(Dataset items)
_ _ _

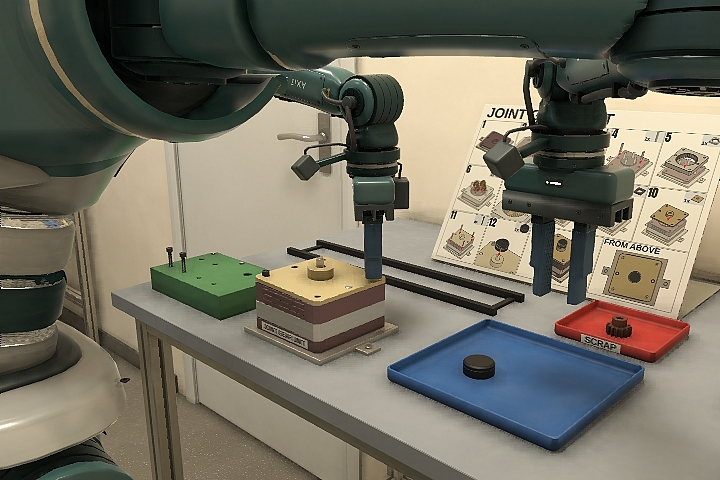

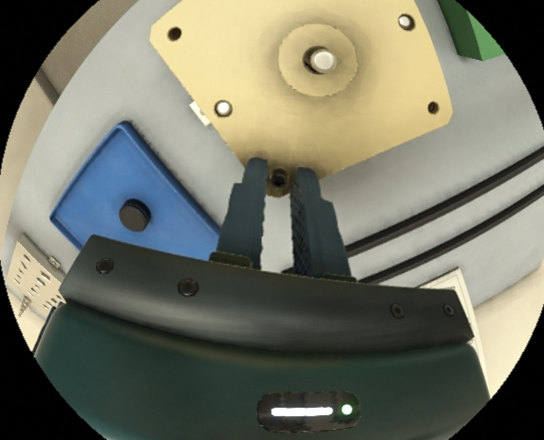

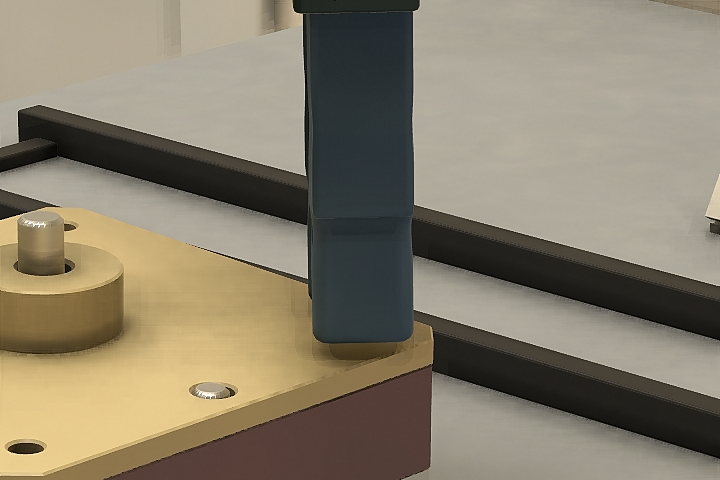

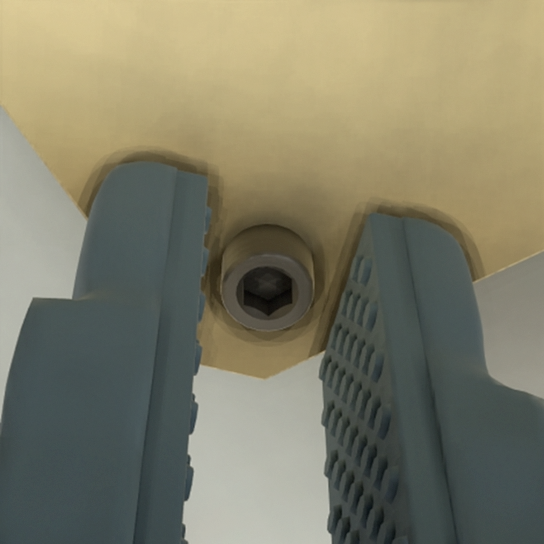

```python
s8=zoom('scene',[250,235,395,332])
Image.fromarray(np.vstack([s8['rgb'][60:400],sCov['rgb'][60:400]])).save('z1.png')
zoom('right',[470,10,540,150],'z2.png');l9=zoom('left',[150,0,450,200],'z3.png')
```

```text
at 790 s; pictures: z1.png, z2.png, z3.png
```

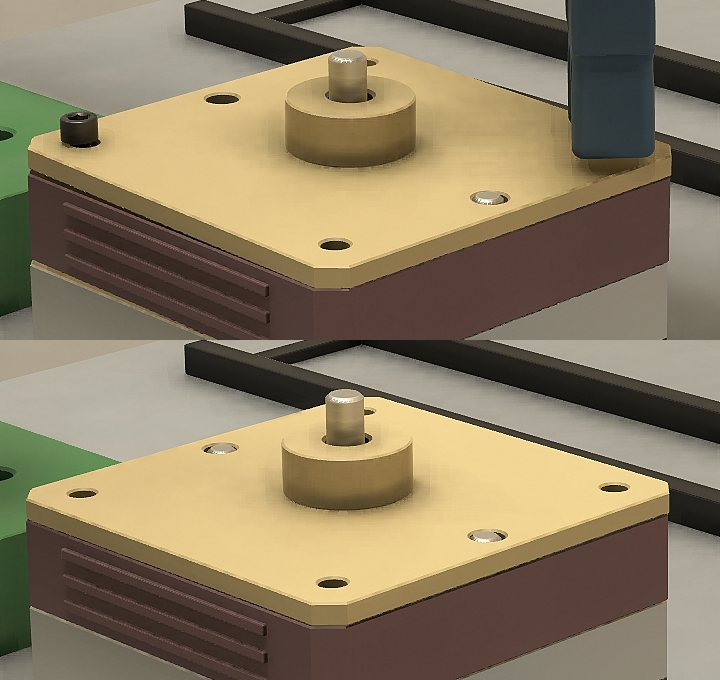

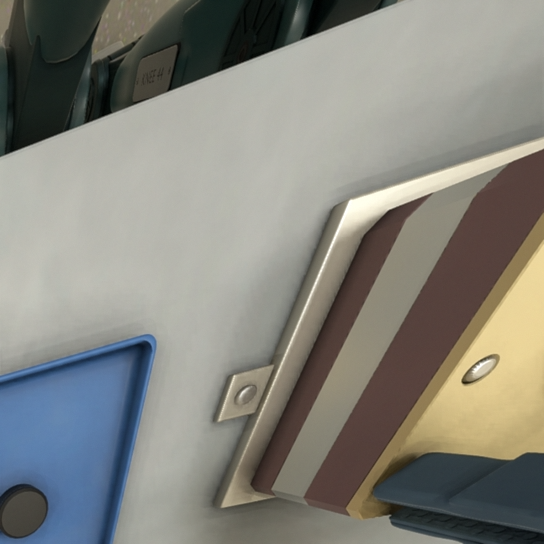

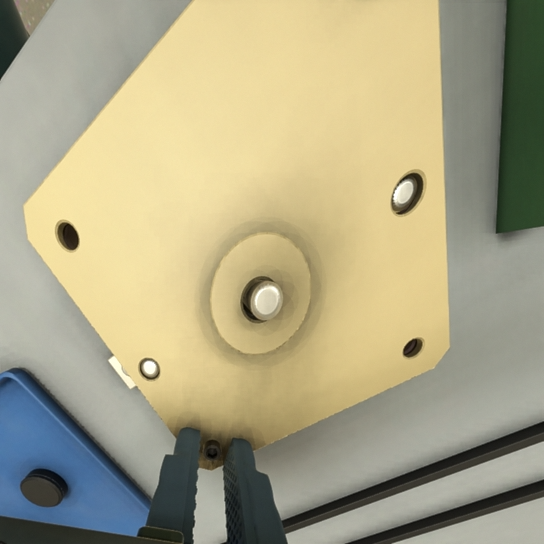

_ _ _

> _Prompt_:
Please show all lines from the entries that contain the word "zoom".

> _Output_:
s8=zoom('scene',[250,235,395,332])
zoom('right',[470,10,540,150],'z2.png');l9=zoom('left',[150,0,450,200],'z3.png')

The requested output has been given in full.